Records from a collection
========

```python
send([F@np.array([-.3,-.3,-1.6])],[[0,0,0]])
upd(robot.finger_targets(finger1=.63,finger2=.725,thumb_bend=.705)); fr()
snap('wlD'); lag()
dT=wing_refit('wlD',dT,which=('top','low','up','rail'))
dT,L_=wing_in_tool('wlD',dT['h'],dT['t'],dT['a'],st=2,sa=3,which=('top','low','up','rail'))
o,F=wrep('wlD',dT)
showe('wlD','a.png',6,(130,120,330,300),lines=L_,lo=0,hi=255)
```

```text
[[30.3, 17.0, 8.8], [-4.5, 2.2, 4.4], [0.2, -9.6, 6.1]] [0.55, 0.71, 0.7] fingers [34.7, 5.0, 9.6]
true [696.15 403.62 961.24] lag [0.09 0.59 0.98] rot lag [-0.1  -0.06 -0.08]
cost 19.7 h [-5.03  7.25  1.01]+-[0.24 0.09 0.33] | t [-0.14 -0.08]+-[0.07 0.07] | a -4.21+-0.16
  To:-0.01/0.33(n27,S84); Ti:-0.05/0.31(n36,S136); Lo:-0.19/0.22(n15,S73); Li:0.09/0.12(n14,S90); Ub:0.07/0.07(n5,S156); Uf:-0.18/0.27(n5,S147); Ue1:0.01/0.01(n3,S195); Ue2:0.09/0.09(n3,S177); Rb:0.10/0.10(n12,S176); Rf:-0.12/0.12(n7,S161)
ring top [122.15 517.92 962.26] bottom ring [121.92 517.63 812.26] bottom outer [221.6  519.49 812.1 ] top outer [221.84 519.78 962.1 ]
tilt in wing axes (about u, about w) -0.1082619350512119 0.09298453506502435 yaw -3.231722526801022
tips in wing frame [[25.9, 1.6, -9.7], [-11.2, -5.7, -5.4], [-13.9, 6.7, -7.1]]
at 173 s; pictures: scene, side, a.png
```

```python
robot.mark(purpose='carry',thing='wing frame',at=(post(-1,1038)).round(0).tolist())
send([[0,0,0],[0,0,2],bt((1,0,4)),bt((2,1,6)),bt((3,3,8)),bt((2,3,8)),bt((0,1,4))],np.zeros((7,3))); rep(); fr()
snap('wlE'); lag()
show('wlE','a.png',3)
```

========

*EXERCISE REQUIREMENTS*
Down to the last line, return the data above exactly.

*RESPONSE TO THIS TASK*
```python
send([F@np.array([-.3,-.3,-1.6])],[[0,0,0]])
upd(robot.finger_targets(finger1=.63,finger2=.725,thumb_bend=.705)); fr()
snap('wlD'); lag()
dT=wing_refit('wlD',dT,which=('top','low','up','rail'))
dT,L_=wing_in_tool('wlD',dT['h'],dT['t'],dT['a'],st=2,sa=3,which=('top','low','up','rail'))
o,F=wrep('wlD',dT)
showe('wlD','a.png',6,(130,120,330,300),lines=L_,lo=0,hi=255)
```

```text
[[30.3, 17.0, 8.8], [-4.5, 2.2, 4.4], [0.2, -9.6, 6.1]] [0.55, 0.71, 0.7] fingers [34.7, 5.0, 9.6]
true [696.15 403.62 961.24] lag [0.09 0.59 0.98] rot lag [-0.1  -0.06 -0.08]
cost 19.7 h [-5.03  7.25  1.01]+-[0.24 0.09 0.33] | t [-0.14 -0.08]+-[0.07 0.07] | a -4.21+-0.16
  To:-0.01/0.33(n27,S84); Ti:-0.05/0.31(n36,S136); Lo:-0.19/0.22(n15,S73); Li:0.09/0.12(n14,S90); Ub:0.07/0.07(n5,S156); Uf:-0.18/0.27(n5,S147); Ue1:0.01/0.01(n3,S195); Ue2:0.09/0.09(n3,S177); Rb:0.10/0.10(n12,S176); Rf:-0.12/0.12(n7,S161)
ring top [122.15 517.92 962.26] bottom ring [121.92 517.63 812.26] bottom outer [221.6  519.49 812.1 ] top outer [221.84 519.78 962.1 ]
tilt in wing axes (about u, about w) -0.1082619350512119 0.09298453506502435 yaw -3.231722526801022
tips in wing frame [[25.9, 1.6, -9.7], [-11.2, -5.7, -5.4], [-13.9, 6.7, -7.1]]
at 173 s; pictures: scene, side, a.png
```

```python
robot.mark(purpose='carry',thing='wing frame',at=(post(-1,1038)).round(0).tolist())
send([[0,0,0],[0,0,2],bt((1,0,4)),bt((2,1,6)),bt((3,3,8)),bt((2,3,8)),bt((0,1,4))],np.zeros((7,3))); rep(); fr()
snap('wlE'); lag()
show('wlE','a.png',3)
```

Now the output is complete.